In the Wide Open and Desolate ARTIC, Can Orange County Find Overnight Haven for the Homeless?

ARTIC protestors lying down 4

Most of Orange Juice Blog’s local readers, I’m going to guess, have homes — so the worst thing that was likely to have happened to them during last night’s storm and cold snap would have been if their power went out.  And then, so long as they had walls and windows and a roof, they would still be in better shape than this county’s unsheltered homeless.  I both wonder if any of them didn’t make it through the night — and whether, if they didn’t, it would even make the news.

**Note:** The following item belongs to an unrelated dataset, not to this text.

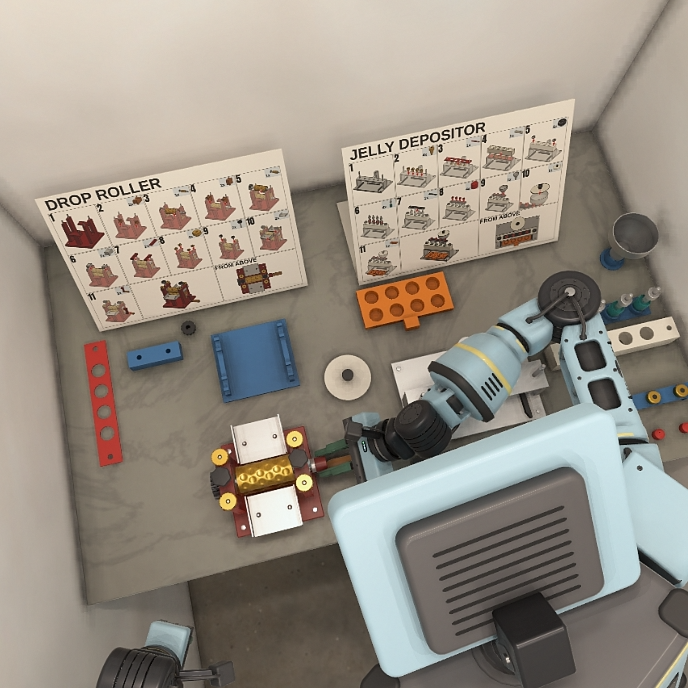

By coincidence, this morning I happened to come across some photos posted by Anaheim activist Mark Daniels, taken of a protest (including a lie-down protest at various moments) against police misconduct in the public space at Anaheim’s new ARTIC train/bus/bicycle station.  Wait, check that — I’m resolving in 2015 not to call these rallies “against” anything, but FOR police accountability.  (Ideally, police are also for police accountability — and if not then they probably shouldn’t be given the power to police our communities.)

But that’s not the story I want to tell today.  I’m going to show you some of Mark’s photos of this protest rally, and you tell me if you notice anything unusual.  Hint: it’s not the signs; you’ve seen those in these virtual pages before.

ARTIC protestors lying down 3

ARTIC protestors lying down 1

ARTIC protestors lying down 2

What strikes me is the ROOM!  Just LOOK at all that room!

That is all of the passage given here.